Requirements

What's unit testing?

Unit testing is the technique of writing tests that assess low-level functionality against requirements.

Why should I unit test - I do charts and databases?

In reports, databases, and code we typically encode business rules, conventions, and our own conventions. Bringing these into reusable functions means less code reproduction, no variances between team members, and lower time to change.

All of these are verifiably correct and so can be tested. Therefore, why test them manually, or why risk someone “tweaking” the code and changing the rules without people knowing? Your unit tests save you time over the long run, and protect against unexpected behaviour changes.

Reconciliations can also be done inside your unit tests. If you have “canonical answers”, you can test new transformations against these to ensure you're consistent.

How to unit test?

I'm not a developer so this may be the wrong approach but here are the scenarios I write tests for:

  1. A single set of values that represent “normal” and expect this matches a correct answer
  2. A dataset that represents “normal” and expecting this to match correct answers
  3. Various permutations of bad input values and expect errors (ideally specific error messages)
  4. Edge cases that cover extreme values or boundaries for any inequalities or conditions
  5. Any bugs or compatibility issues

Also, if you're struggling to test because it's got really complex inputs, outputs, or intermediate calculations, consider breaking up the code and rewriting. It's more likely that things are going to go wrong and you won't know if something is particularly complex.

How to unit test in R?

Let's build a sample function:

myfunc<-function(a=1,b=2,c="blah"){
stopifnot(is.numeric(a), is.numeric(b),
            is.character(c))
d<-if(a<0){
          a*b
          }else{
          a/b
          }

e<-paste0(c,d)

return(e)
}

Let's write some tests (in a file tests/testthat/test-myfunc.r)

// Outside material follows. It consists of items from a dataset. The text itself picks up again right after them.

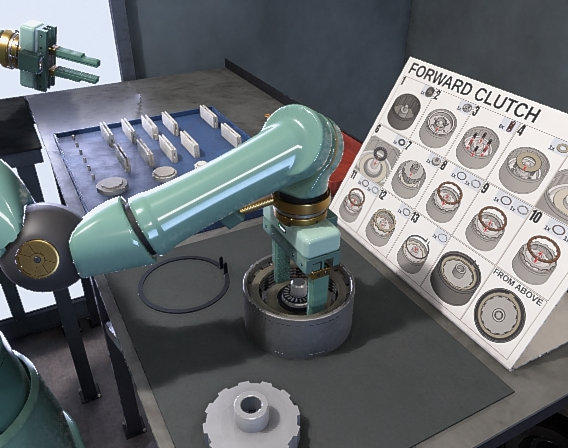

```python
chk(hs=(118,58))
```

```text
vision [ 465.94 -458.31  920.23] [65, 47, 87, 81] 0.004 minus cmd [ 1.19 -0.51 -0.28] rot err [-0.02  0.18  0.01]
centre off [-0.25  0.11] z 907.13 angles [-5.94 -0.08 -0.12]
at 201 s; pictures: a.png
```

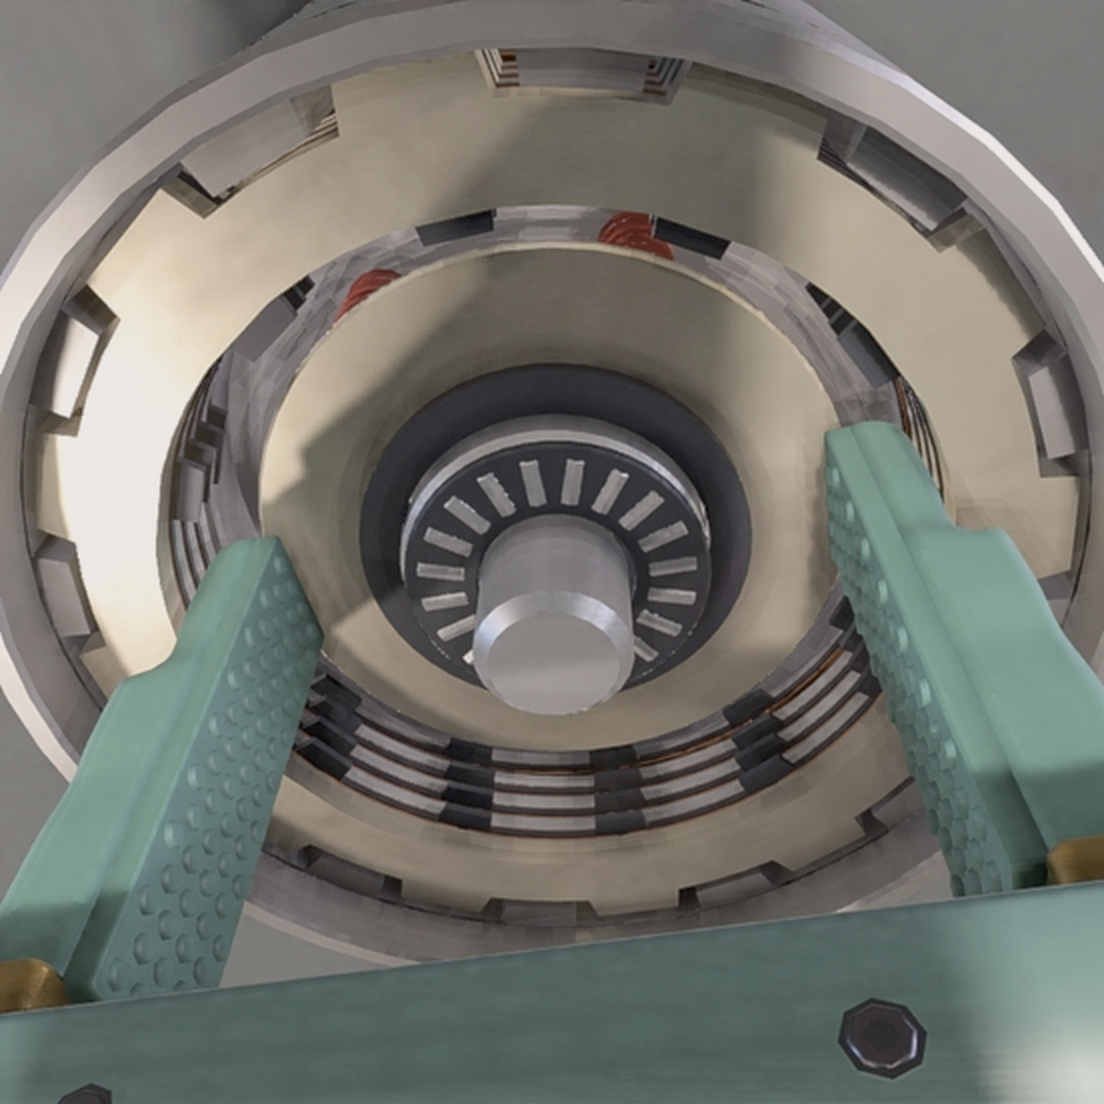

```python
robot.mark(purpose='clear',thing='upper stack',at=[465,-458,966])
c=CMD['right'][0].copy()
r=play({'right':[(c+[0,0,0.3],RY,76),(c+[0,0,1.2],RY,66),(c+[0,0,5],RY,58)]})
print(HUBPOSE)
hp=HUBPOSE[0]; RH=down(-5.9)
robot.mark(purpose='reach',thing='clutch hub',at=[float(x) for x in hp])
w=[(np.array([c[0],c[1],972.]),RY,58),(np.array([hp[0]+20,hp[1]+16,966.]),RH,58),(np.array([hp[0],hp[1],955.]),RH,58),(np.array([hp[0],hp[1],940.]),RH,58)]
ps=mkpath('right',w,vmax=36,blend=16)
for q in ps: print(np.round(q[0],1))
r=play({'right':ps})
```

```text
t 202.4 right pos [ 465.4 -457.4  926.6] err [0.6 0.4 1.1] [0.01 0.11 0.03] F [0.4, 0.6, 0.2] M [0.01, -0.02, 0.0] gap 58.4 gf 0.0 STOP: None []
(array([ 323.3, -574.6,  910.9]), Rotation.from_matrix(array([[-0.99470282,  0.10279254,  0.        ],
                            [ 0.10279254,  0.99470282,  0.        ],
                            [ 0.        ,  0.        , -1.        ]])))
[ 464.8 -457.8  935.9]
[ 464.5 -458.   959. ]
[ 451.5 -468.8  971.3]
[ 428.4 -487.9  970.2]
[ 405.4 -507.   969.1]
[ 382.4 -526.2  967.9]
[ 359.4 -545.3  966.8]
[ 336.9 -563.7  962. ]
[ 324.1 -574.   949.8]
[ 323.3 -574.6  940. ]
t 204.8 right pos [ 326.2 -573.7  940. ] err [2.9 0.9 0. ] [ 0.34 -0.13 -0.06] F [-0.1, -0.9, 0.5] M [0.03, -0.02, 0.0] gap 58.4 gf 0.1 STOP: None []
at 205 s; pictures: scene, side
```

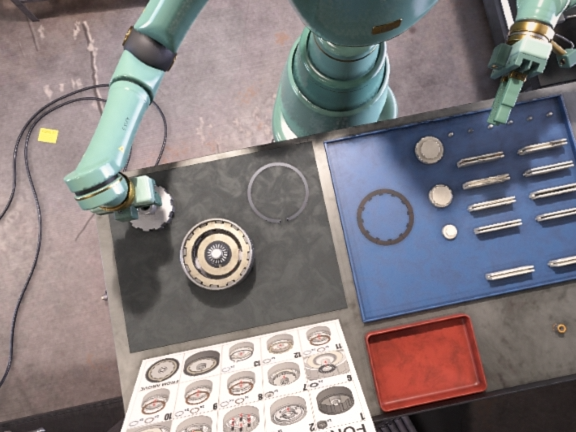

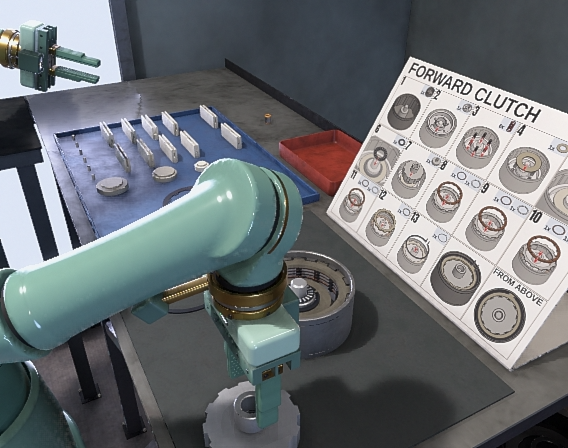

# Add a high-level name for group of tests, typically the function name
context("myfunc")

# Simplest test
test_that("Defaults return expected result",{
  result<-myfunc()
  check<-"blah0.5"
  expect_equal(result,check)
})

# Vector test
test_that("Basic vectorisation works",{
  result<-myfunc(a=c(1,1),b=c(2,2), c=c("blah","blah"))
  check<-c("blah0.5","blah0.5")
  expect_equal(result,check)
})

# Non-uniform vectorisation test
test_that("Complex vectorisation works",{
  result<-myfunc(a=c(1,1),b=c(2,2))
  check<-c("blah0.5","blah0.5")
  expect_equal(result,check)
})

# Test a different condition
test_that("Negative a values result in multiplication",{
  result<-myfunc(a=c(-1,-2),b=c(2,2))
  check<-c("blah-2","blah-4")
  expect_equal(result,check)
})

# Test a different condition
test_that("a=0 values result in 0",{
  result<-myfunc(a=0)
  check<-c("blah0")
  expect_equal(result,check)
})

# Test some duff inputs
test_that("errors expectedly",{
  expect_error(myfunc(a="0"))
  expect_error(myfunc(b="0"))
  expect_error(myfunc(c=0))
})

There are a lot more expectation functions you can use and you can make your own.